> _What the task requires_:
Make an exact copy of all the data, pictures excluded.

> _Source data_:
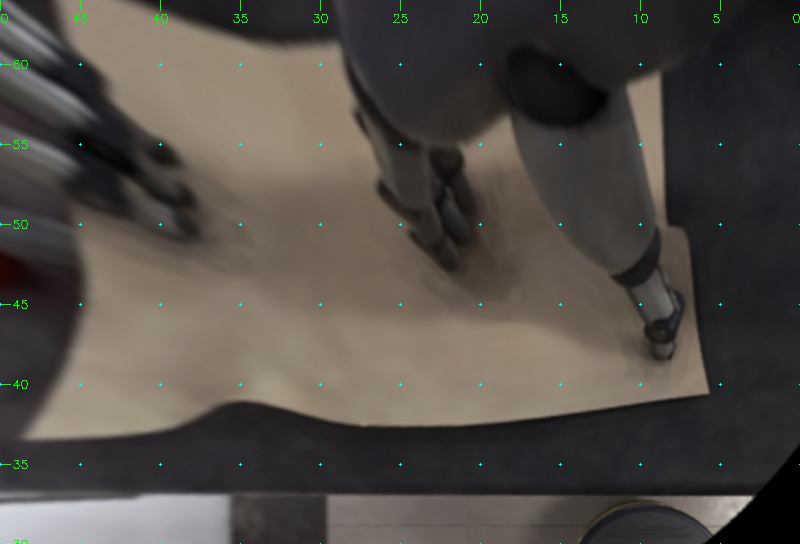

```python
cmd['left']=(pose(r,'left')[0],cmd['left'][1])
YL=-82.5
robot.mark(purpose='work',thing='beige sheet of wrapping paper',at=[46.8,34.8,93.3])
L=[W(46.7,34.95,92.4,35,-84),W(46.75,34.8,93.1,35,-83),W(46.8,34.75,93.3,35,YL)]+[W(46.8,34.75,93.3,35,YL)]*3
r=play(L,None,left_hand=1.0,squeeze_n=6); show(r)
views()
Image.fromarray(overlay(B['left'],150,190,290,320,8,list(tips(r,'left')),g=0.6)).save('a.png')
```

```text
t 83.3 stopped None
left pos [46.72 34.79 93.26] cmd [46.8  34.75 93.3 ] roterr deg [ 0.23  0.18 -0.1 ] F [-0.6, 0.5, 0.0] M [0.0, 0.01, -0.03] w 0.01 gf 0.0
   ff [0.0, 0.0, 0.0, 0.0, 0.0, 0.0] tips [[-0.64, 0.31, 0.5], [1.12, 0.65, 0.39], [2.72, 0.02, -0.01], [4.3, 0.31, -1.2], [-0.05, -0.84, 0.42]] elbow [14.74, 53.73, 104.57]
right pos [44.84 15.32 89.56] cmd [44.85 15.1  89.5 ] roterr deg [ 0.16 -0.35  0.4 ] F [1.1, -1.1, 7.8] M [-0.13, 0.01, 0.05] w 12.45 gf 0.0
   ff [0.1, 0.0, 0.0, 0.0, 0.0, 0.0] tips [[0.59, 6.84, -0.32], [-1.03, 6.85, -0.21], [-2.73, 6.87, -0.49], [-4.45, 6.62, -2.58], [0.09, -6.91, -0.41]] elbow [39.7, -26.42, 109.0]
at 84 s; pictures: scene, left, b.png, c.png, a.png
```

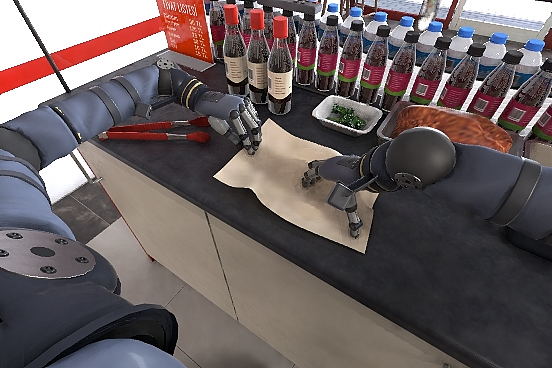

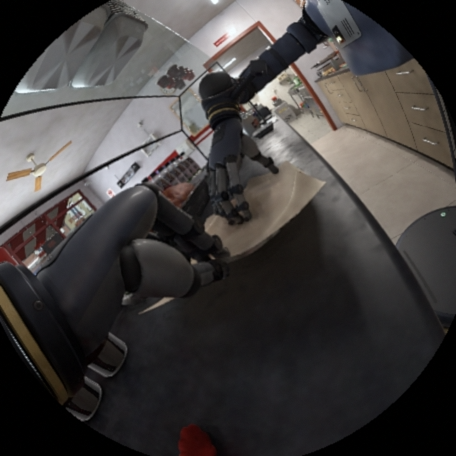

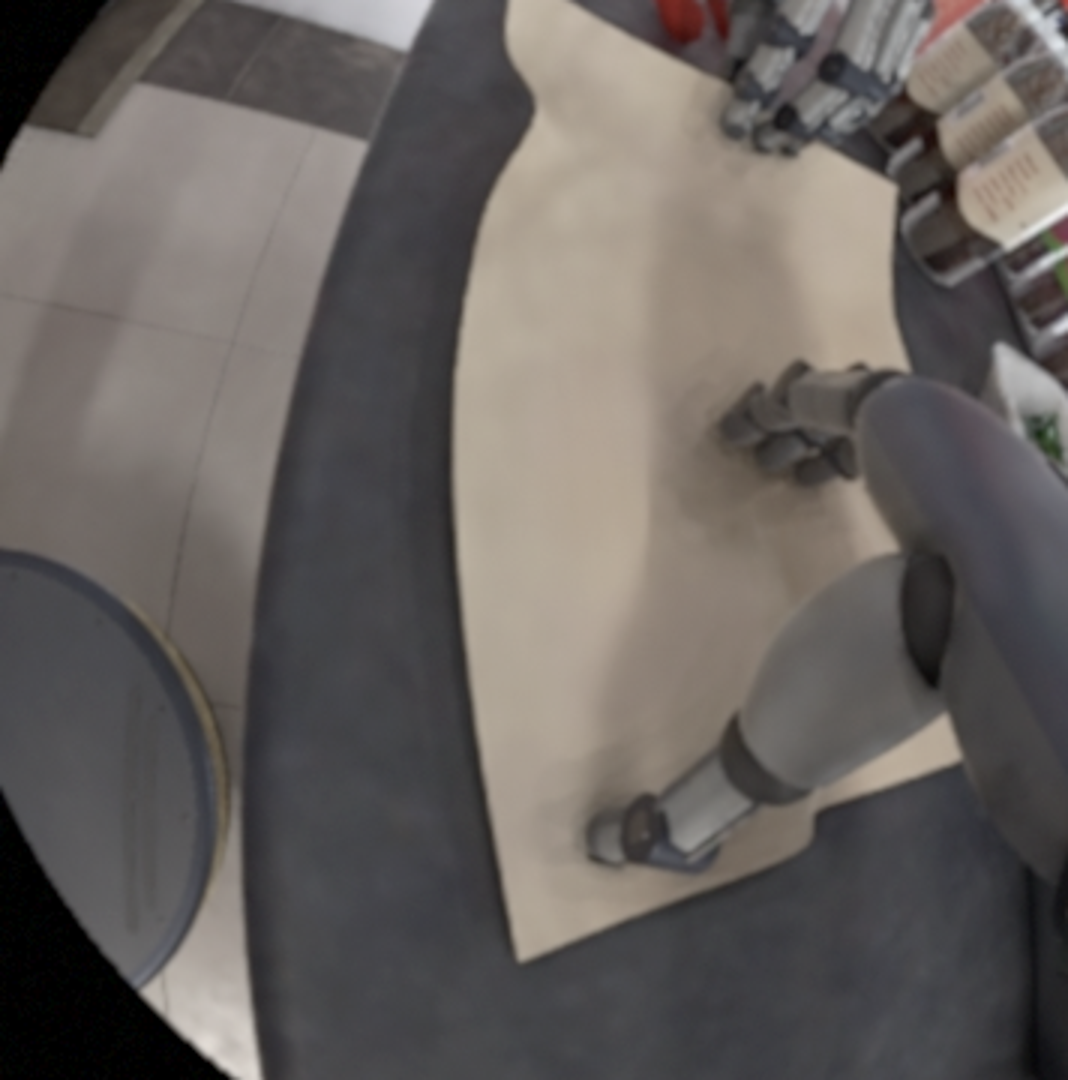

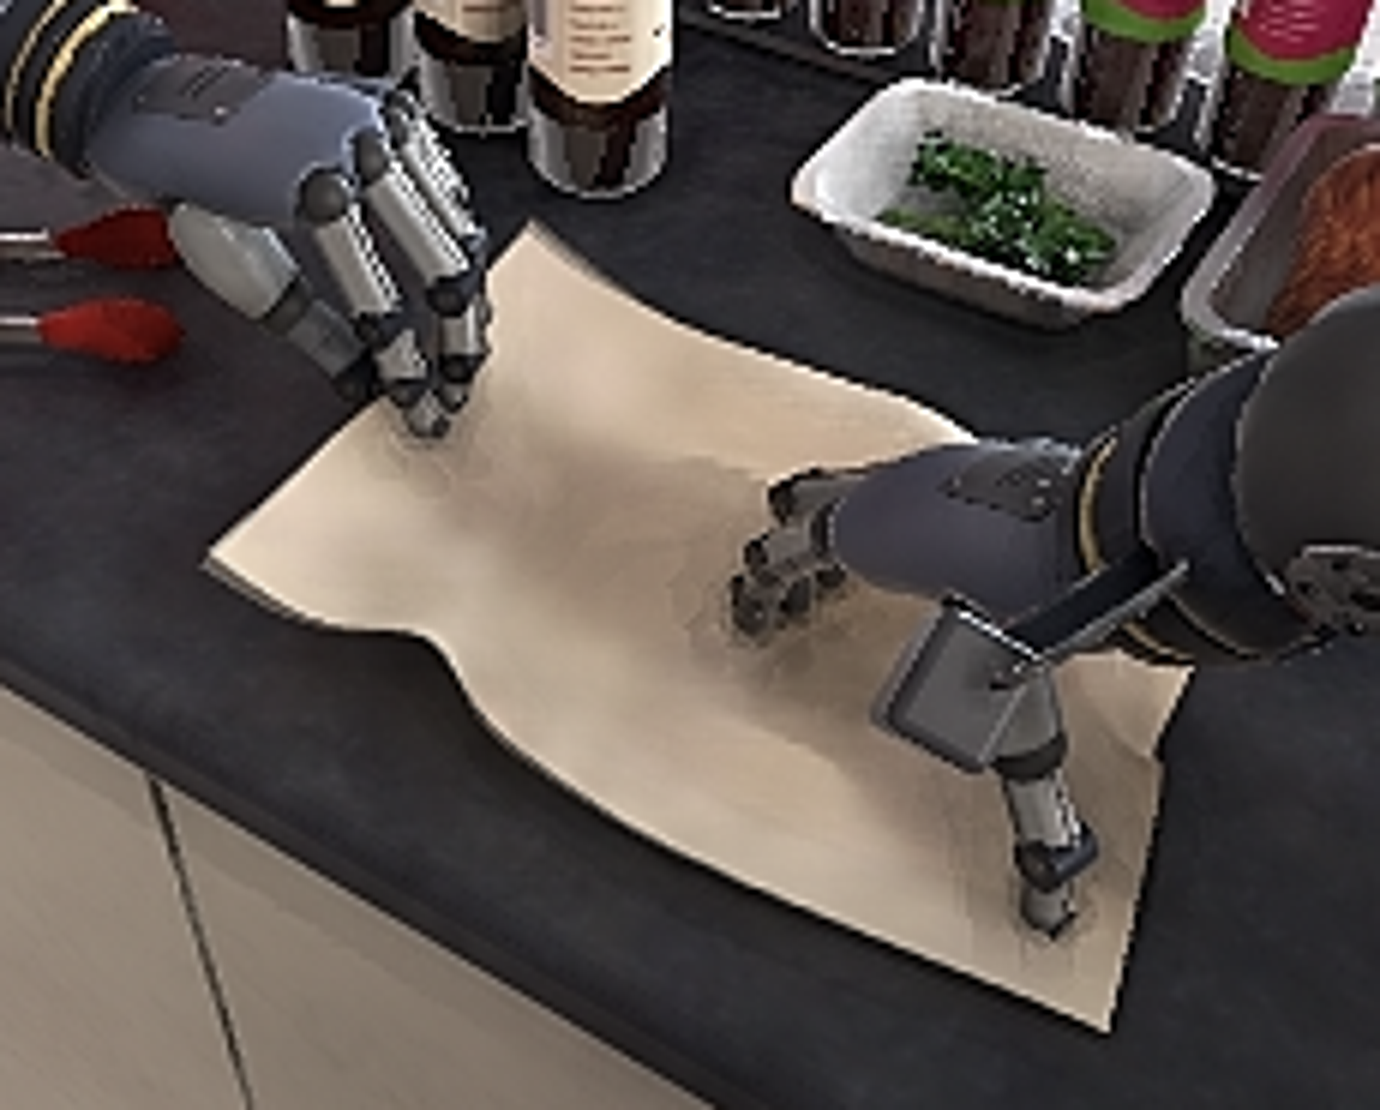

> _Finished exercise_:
```python
cmd['left']=(pose(r,'left')[0],cmd['left'][1])
YL=-82.5
robot.mark(purpose='work',thing='beige sheet of wrapping paper',at=[46.8,34.8,93.3])
L=[W(46.7,34.95,92.4,35,-84),W(46.75,34.8,93.1,35,-83),W(46.8,34.75,93.3,35,YL)]+[W(46.8,34.75,93.3,35,YL)]*3
r=play(L,None,left_hand=1.0,squeeze_n=6); show(r)
views()
Image.fromarray(overlay(B['left'],150,190,290,320,8,list(tips(r,'left')),g=0.6)).save('a.png')
```

```text
t 83.3 stopped None
left pos [46.72 34.79 93.26] cmd [46.8  34.75 93.3 ] roterr deg [ 0.23  0.18 -0.1 ] F [-0.6, 0.5, 0.0] M [0.0, 0.01, -0.03] w 0.01 gf 0.0
   ff [0.0, 0.0, 0.0, 0.0, 0.0, 0.0] tips [[-0.64, 0.31, 0.5], [1.12, 0.65, 0.39], [2.72, 0.02, -0.01], [4.3, 0.31, -1.2], [-0.05, -0.84, 0.42]] elbow [14.74, 53.73, 104.57]
right pos [44.84 15.32 89.56] cmd [44.85 15.1  89.5 ] roterr deg [ 0.16 -0.35  0.4 ] F [1.1, -1.1, 7.8] M [-0.13, 0.01, 0.05] w 12.45 gf 0.0
   ff [0.1, 0.0, 0.0, 0.0, 0.0, 0.0] tips [[0.59, 6.84, -0.32], [-1.03, 6.85, -0.21], [-2.73, 6.87, -0.49], [-4.45, 6.62, -2.58], [0.09, -6.91, -0.41]] elbow [39.7, -26.42, 109.0]
at 84 s; pictures: scene, left, b.png, c.png, a.png
```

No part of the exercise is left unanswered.